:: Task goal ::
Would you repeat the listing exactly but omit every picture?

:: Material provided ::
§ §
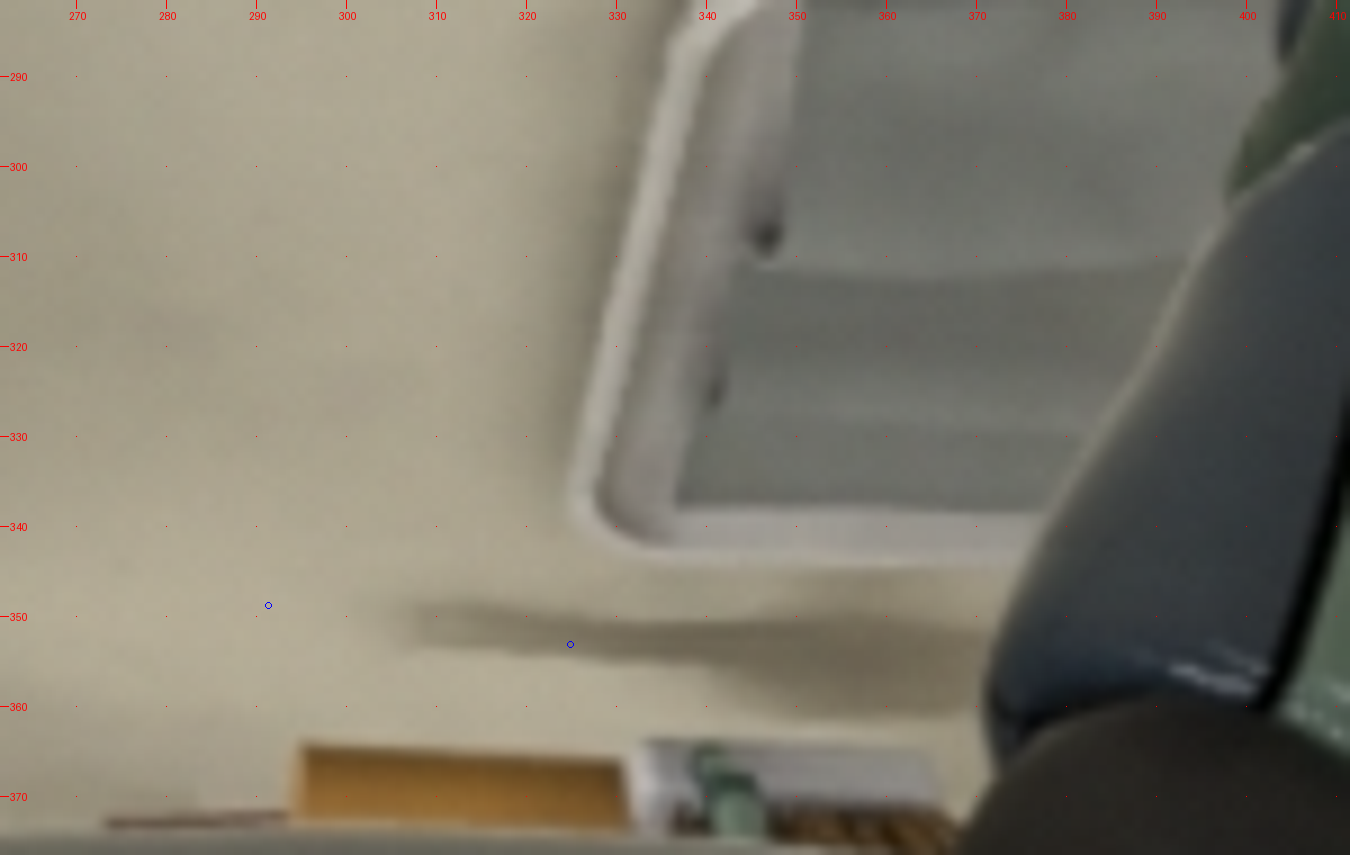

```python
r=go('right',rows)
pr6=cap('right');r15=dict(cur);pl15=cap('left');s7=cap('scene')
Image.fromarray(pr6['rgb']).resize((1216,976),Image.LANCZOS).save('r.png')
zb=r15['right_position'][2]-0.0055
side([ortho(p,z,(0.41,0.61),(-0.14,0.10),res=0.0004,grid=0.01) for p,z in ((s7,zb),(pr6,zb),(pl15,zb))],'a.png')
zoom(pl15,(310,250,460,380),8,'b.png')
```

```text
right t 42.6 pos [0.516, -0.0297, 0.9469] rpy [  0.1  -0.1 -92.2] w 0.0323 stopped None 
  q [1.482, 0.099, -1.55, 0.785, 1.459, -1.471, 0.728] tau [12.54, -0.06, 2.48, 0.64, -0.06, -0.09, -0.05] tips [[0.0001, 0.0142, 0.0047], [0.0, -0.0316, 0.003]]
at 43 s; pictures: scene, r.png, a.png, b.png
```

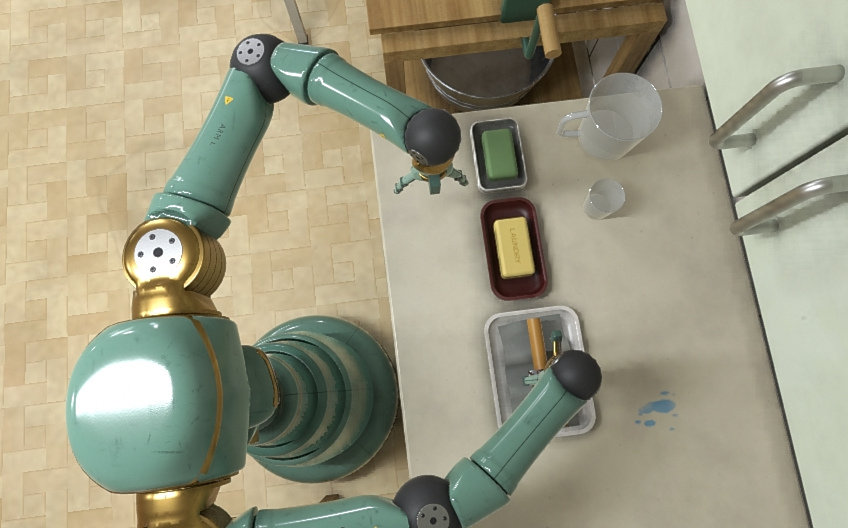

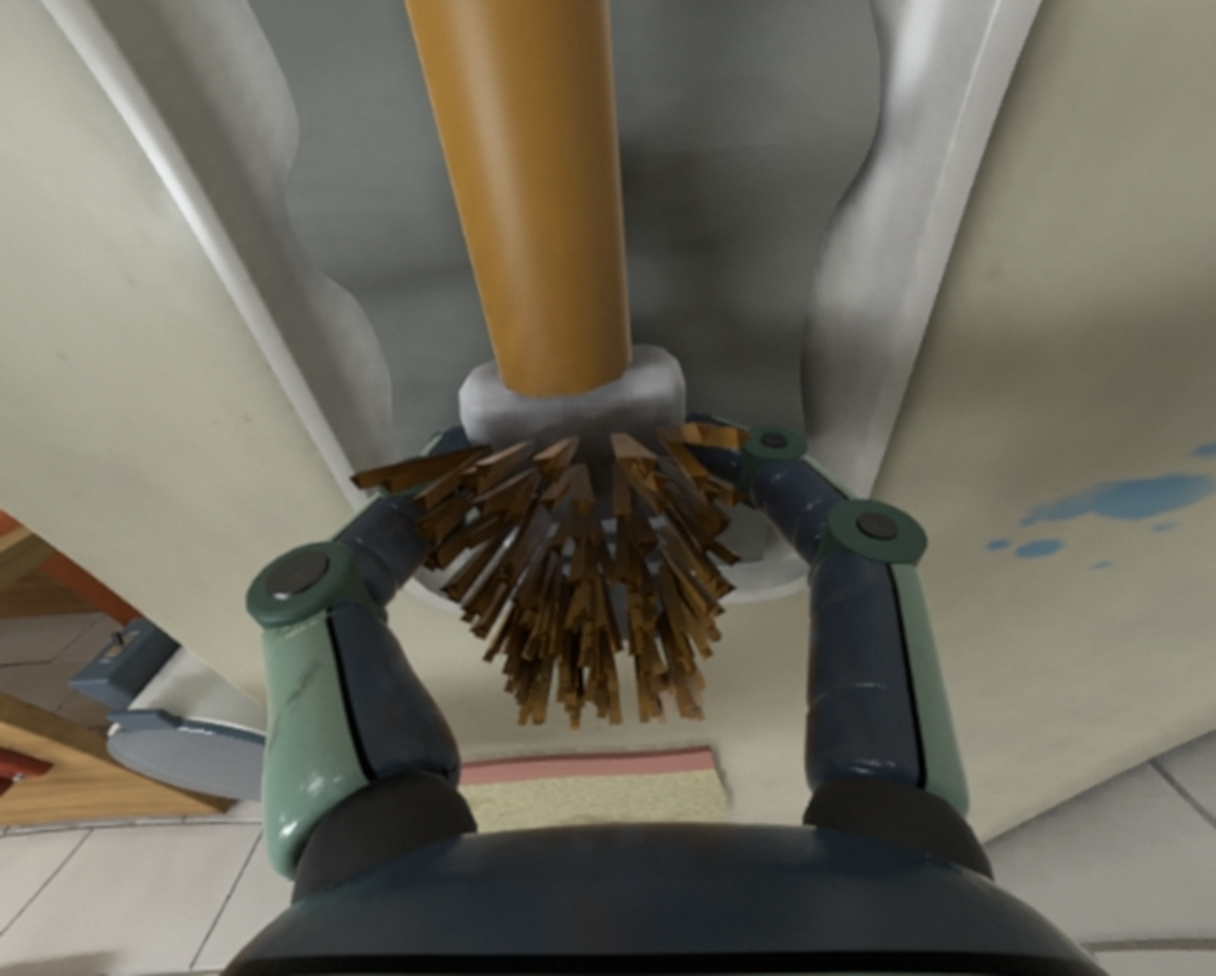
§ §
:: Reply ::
```python
r=go('right',rows)
pr6=cap('right');r15=dict(cur);pl15=cap('left');s7=cap('scene')
Image.fromarray(pr6['rgb']).resize((1216,976),Image.LANCZOS).save('r.png')
zb=r15['right_position'][2]-0.0055
side([ortho(p,z,(0.41,0.61),(-0.14,0.10),res=0.0004,grid=0.01) for p,z in ((s7,zb),(pr6,zb),(pl15,zb))],'a.png')
zoom(pl15,(310,250,460,380),8,'b.png')
```

```text
right t 42.6 pos [0.516, -0.0297, 0.9469] rpy [  0.1  -0.1 -92.2] w 0.0323 stopped None 
  q [1.482, 0.099, -1.55, 0.785, 1.459, -1.471, 0.728] tau [12.54, -0.06, 2.48, 0.64, -0.06, -0.09, -0.05] tips [[0.0001, 0.0142, 0.0047], [0.0, -0.0316, 0.003]]
at 43 s; pictures: scene, r.png, a.png, b.png
```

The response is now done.